# Structural and Social Transitions Among Adolescents in Rakai (SSTAR)

> **NIH NIH R01** · COLUMBIA UNIVERSITY HEALTH SCIENCES · 2021 · $656,047

## Abstract

Project Abstract
 Adolescents in sub-Saharan Africa make the transition to adulthood facing considerable risk of
 HIV infection; this risk is particularly high for young women. Understanding social processes that
 produce HIV risk and protect young people is critical to developing the next generation of youth
 HIV prevention programs. Looking beyond individual characteristics and behaviors, social
 structural factors (socioeconomic status, educational opportunities, gender, AIDS orphanhood,
 public policies) and timing of adolescent and young adult social role transitions (leaving school,
 initiation of sexual behaviors, migration and leaving home, marriage formation and dissolution)
 are critical drivers of youth HIV acquisition and other reproductive outcomes. Yet, these findings
 raise new questions: how do the interrelationships among social transitions and the timing,
 ordering and tempo of these transitions influence HIV risk behaviors, and, ultimately, HIV
 infection? How do social structural factors influence HIV infection? How do social transitions
 mediate HIV risk? To answer these questions, new research is needed which applies innovative
 quantitative and qualitative methods to high quality longitudinal data.

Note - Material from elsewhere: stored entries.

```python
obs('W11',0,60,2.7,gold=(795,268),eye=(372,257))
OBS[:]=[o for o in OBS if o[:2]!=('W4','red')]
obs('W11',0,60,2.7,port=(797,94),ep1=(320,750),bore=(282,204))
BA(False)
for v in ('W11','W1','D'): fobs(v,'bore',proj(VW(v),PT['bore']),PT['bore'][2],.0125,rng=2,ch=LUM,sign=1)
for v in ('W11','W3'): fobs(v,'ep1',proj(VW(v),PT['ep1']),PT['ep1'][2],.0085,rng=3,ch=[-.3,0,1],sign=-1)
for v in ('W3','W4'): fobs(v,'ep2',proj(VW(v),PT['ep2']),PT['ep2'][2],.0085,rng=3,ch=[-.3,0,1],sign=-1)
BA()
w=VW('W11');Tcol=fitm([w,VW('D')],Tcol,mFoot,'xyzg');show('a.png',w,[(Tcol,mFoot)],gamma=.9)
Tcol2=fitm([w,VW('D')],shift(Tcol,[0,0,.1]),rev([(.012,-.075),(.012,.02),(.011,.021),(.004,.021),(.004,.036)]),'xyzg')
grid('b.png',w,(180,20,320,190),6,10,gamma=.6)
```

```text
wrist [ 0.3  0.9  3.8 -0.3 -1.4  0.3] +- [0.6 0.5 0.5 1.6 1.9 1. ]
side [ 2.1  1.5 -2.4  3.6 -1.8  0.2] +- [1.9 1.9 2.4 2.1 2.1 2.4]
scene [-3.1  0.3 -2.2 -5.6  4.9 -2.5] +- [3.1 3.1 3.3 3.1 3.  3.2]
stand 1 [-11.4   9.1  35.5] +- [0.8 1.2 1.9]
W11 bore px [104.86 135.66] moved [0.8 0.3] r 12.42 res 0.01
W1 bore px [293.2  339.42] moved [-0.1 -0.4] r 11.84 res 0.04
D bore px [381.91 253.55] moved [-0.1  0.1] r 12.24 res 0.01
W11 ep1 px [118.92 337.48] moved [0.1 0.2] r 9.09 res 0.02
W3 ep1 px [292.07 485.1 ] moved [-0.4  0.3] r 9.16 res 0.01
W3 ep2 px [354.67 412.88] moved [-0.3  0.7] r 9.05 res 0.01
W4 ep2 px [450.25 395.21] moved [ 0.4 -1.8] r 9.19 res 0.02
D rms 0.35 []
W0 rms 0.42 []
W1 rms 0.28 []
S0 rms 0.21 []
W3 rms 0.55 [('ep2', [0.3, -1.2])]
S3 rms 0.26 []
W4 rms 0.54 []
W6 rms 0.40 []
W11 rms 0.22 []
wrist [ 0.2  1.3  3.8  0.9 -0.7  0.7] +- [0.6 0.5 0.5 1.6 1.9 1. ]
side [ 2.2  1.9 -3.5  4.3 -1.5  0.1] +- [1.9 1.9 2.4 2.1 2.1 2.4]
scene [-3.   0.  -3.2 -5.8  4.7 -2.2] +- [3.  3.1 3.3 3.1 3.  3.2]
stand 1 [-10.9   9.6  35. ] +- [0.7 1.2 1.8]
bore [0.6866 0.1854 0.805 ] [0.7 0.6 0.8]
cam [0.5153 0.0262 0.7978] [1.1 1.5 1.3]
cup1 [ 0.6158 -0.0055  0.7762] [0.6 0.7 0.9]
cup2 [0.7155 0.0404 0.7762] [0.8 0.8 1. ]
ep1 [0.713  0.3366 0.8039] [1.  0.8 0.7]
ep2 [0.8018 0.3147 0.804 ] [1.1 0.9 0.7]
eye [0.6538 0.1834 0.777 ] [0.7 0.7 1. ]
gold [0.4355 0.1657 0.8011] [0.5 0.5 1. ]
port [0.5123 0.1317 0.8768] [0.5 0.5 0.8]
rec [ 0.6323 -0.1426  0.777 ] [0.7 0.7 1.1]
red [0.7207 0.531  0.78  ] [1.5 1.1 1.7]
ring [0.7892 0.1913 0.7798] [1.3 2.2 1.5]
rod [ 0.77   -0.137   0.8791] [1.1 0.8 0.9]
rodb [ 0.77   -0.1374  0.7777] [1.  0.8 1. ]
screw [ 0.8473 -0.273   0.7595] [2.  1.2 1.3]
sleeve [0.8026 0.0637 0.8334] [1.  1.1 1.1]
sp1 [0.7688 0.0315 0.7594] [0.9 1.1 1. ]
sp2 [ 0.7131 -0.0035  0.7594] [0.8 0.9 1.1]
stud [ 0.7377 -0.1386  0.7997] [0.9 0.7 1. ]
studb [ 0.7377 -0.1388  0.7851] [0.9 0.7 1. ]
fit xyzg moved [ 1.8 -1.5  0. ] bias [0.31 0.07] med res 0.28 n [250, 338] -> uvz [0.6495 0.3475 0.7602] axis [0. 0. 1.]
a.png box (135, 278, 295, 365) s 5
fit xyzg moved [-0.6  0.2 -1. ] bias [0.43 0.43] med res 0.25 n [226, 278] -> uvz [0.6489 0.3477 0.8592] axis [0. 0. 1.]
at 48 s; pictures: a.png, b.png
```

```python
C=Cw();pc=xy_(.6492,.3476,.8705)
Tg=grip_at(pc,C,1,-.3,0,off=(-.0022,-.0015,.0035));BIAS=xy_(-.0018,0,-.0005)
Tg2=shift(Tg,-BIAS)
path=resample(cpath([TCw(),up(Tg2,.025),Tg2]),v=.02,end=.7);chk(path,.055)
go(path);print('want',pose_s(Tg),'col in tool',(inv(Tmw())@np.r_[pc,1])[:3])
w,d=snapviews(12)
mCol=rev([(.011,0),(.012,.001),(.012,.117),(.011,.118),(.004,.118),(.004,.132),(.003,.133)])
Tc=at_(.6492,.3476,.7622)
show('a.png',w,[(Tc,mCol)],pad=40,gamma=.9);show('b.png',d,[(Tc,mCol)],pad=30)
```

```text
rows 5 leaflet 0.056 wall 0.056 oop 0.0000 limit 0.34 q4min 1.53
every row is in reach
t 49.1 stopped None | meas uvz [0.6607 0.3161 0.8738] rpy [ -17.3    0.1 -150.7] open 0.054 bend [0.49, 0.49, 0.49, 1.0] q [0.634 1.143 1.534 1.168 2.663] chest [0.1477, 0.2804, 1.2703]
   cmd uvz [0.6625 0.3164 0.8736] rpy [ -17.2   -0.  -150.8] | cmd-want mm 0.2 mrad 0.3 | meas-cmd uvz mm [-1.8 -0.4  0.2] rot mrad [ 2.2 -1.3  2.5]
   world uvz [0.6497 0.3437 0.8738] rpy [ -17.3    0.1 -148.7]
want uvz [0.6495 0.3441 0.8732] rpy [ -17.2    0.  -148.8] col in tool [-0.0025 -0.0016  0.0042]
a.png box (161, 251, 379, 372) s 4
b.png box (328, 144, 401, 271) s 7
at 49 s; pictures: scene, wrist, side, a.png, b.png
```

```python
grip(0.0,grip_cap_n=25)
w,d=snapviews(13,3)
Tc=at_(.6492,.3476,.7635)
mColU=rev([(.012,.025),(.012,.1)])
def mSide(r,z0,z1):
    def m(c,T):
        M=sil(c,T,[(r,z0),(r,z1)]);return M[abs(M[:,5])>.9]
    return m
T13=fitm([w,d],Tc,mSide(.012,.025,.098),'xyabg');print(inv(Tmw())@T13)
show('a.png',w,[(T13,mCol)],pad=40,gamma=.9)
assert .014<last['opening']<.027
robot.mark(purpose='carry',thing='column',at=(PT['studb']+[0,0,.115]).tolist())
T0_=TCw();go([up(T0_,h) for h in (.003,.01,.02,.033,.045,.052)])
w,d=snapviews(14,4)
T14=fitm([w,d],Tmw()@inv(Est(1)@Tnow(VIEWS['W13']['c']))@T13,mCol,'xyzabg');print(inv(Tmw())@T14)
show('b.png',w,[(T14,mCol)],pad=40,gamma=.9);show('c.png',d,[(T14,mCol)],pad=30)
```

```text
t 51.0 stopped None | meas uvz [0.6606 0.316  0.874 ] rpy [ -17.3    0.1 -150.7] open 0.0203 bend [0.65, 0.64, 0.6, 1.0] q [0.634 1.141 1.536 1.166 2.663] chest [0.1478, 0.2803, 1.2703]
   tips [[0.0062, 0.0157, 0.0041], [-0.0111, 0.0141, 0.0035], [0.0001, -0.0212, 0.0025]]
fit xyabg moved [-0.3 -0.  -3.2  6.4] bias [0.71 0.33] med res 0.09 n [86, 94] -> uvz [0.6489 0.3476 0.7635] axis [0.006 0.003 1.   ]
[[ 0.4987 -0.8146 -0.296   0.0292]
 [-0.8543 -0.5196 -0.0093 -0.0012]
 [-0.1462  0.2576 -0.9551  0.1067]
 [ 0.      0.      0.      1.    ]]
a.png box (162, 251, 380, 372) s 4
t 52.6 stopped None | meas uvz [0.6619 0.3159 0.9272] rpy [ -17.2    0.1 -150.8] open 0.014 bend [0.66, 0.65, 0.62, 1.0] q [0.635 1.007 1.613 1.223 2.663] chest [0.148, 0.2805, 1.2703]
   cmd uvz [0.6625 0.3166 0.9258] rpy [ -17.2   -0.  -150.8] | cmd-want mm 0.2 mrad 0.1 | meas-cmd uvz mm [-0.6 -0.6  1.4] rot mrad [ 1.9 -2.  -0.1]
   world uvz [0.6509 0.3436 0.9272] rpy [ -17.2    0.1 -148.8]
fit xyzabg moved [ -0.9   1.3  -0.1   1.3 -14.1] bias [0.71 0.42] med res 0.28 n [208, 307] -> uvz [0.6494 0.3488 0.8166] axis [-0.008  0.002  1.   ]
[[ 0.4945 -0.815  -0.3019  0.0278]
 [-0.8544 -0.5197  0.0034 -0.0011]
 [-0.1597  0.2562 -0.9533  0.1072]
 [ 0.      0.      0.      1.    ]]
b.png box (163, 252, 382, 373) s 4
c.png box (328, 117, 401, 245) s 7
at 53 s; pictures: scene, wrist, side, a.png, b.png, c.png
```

Over the past six years,
 the Rakai Youth Project has used new qualitative data and existing quantitative and longitudinal
 data from the Rakai Community Cohort Study (RCCS) to successfully define a continuum of
 social and proximate determinants for HIV acquisition among youth ages 15–24 from 1994–
 2013. Building on this work, Structural and Social Transitions among Adolescents and young
 adults in Rakai (SSTAR) will investigate the influence of social structural determinants on
 transitions from adolescence to adulthood using innovative statistical and qualitative research
 methodologies. SSTAR will define risk factors for and trends over time in key social transitions
 (sexual initiation, school leaving, marital formation and dissolution, migration, initiation of
 childbearing); interrelationships among transitions (ordering, timing, tempo); and consequences
 (HIV risk behaviors, acquisition) among adolescents and young adults using mixed methods.
 The proposed project will examine the influence on HIV acquisition of social structural
 determinants (access to schooling, SES, orphanhood, household structure, gender, government
 policy, HIV programs) directly and as mediated by social transitions, using the RCCS. Finally,
 SSTAR will explore the influence of social determinants and social transitions on HIV acquisition
 in: 1-high HIV incidence hotspot communities, 2- intermediate HIV incidence trading and
 transport hub communities, and 3- low HIV incidence settled, rural communities.

## Key facts

- **NIH application ID:** 10238089
- **Project number:** 5R01HD091003-05
- **Recipient organization:** COLUMBIA UNIVERSITY HEALTH SCIENCES
- **Principal Investigator:** JOHN S. SANTELLI
- **Activity code:** R01 (R01, R21, SBIR, etc.)
- **Funding institute:** NIH
- **Fiscal year:** 2021
- **Award amount:** $656,047
- **Award type:** 5
- **Project period:** 2017-09-15 → 2023-07-31

## Primary source

NIH RePORTER: https://reporter.nih.gov/project-details/10238089

## Citation

> US National Institutes of Health, RePORTER application 10238089, Structural and Social Transitions Among Adolescents in Rakai (SSTAR) (5R01HD091003-05). Retrieved via AI Analytics 2026-05-23 from https://api.ai-analytics.org/grant/nih/10238089. Licensed CC0.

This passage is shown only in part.